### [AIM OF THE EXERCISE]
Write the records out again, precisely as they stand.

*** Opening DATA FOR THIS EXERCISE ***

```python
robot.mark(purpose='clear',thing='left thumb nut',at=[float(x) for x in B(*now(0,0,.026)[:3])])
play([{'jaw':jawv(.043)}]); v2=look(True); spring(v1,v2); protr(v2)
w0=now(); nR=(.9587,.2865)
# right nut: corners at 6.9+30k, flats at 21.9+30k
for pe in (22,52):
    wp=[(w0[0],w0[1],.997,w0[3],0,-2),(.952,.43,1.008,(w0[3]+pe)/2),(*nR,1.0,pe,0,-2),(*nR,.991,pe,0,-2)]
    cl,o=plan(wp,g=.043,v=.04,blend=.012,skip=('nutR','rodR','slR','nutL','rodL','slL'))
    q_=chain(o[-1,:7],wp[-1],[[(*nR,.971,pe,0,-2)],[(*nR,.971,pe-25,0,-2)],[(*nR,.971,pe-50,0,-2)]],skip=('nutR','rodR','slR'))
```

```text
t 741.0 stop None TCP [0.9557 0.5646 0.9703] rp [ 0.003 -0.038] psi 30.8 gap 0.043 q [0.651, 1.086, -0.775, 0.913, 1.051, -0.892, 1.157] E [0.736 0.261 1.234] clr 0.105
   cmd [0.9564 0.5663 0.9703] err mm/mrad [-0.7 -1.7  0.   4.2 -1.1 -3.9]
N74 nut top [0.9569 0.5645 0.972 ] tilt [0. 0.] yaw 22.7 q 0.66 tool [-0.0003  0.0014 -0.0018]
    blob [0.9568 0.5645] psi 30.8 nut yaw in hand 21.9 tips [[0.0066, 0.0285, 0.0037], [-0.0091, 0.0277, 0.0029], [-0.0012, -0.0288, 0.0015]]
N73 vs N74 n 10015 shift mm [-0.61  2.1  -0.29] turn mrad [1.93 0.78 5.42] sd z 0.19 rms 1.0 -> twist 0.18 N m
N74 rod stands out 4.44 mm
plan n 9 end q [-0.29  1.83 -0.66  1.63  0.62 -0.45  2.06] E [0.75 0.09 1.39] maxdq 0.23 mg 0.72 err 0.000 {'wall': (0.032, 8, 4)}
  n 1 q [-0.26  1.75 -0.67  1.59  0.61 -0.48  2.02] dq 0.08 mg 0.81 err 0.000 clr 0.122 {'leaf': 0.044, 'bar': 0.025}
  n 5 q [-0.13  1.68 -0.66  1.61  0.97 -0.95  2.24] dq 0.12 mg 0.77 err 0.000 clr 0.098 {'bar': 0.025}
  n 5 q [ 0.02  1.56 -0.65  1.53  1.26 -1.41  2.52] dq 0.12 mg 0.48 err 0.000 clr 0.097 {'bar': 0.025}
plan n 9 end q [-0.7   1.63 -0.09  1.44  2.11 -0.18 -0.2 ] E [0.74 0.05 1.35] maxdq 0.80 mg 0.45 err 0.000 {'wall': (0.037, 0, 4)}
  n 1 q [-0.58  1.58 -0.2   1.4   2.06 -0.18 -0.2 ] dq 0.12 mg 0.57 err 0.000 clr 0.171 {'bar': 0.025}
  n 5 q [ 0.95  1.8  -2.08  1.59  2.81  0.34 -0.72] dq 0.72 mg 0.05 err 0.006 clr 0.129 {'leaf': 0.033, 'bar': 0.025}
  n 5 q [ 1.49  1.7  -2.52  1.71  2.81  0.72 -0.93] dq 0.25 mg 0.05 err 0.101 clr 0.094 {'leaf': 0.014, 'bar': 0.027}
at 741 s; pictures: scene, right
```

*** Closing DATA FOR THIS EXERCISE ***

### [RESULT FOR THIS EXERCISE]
```python
robot.mark(purpose='clear',thing='left thumb nut',at=[float(x) for x in B(*now(0,0,.026)[:3])])
play([{'jaw':jawv(.043)}]); v2=look(True); spring(v1,v2); protr(v2)
w0=now(); nR=(.9587,.2865)
# right nut: corners at 6.9+30k, flats at 21.9+30k
for pe in (22,52):
    wp=[(w0[0],w0[1],.997,w0[3],0,-2),(.952,.43,1.008,(w0[3]+pe)/2),(*nR,1.0,pe,0,-2),(*nR,.991,pe,0,-2)]
    cl,o=plan(wp,g=.043,v=.04,blend=.012,skip=('nutR','rodR','slR','nutL','rodL','slL'))
    q_=chain(o[-1,:7],wp[-1],[[(*nR,.971,pe,0,-2)],[(*nR,.971,pe-25,0,-2)],[(*nR,.971,pe-50,0,-2)]],skip=('nutR','rodR','slR'))
```

```text
t 741.0 stop None TCP [0.9557 0.5646 0.9703] rp [ 0.003 -0.038] psi 30.8 gap 0.043 q [0.651, 1.086, -0.775, 0.913, 1.051, -0.892, 1.157] E [0.736 0.261 1.234] clr 0.105
   cmd [0.9564 0.5663 0.9703] err mm/mrad [-0.7 -1.7  0.   4.2 -1.1 -3.9]
N74 nut top [0.9569 0.5645 0.972 ] tilt [0. 0.] yaw 22.7 q 0.66 tool [-0.0003  0.0014 -0.0018]
    blob [0.9568 0.5645] psi 30.8 nut yaw in hand 21.9 tips [[0.0066, 0.0285, 0.0037], [-0.0091, 0.0277, 0.0029], [-0.0012, -0.0288, 0.0015]]
N73 vs N74 n 10015 shift mm [-0.61  2.1  -0.29] turn mrad [1.93 0.78 5.42] sd z 0.19 rms 1.0 -> twist 0.18 N m
N74 rod stands out 4.44 mm
plan n 9 end q [-0.29  1.83 -0.66  1.63  0.62 -0.45  2.06] E [0.75 0.09 1.39] maxdq 0.23 mg 0.72 err 0.000 {'wall': (0.032, 8, 4)}
  n 1 q [-0.26  1.75 -0.67  1.59  0.61 -0.48  2.02] dq 0.08 mg 0.81 err 0.000 clr 0.122 {'leaf': 0.044, 'bar': 0.025}
  n 5 q [-0.13  1.68 -0.66  1.61  0.97 -0.95  2.24] dq 0.12 mg 0.77 err 0.000 clr 0.098 {'bar': 0.025}
  n 5 q [ 0.02  1.56 -0.65  1.53  1.26 -1.41  2.52] dq 0.12 mg 0.48 err 0.000 clr 0.097 {'bar': 0.025}
plan n 9 end q [-0.7   1.63 -0.09  1.44  2.11 -0.18 -0.2 ] E [0.74 0.05 1.35] maxdq 0.80 mg 0.45 err 0.000 {'wall': (0.037, 0, 4)}
  n 1 q [-0.58  1.58 -0.2   1.4   2.06 -0.18 -0.2 ] dq 0.12 mg 0.57 err 0.000 clr 0.171 {'bar': 0.025}
  n 5 q [ 0.95  1.8  -2.08  1.59  2.81  0.34 -0.72] dq 0.72 mg 0.05 err 0.006 clr 0.129 {'leaf': 0.033, 'bar': 0.025}
  n 5 q [ 1.49  1.7  -2.52  1.71  2.81  0.72 -0.93] dq 0.25 mg 0.05 err 0.101 clr 0.094 {'leaf': 0.014, 'bar': 0.027}
at 741 s; pictures: scene, right
```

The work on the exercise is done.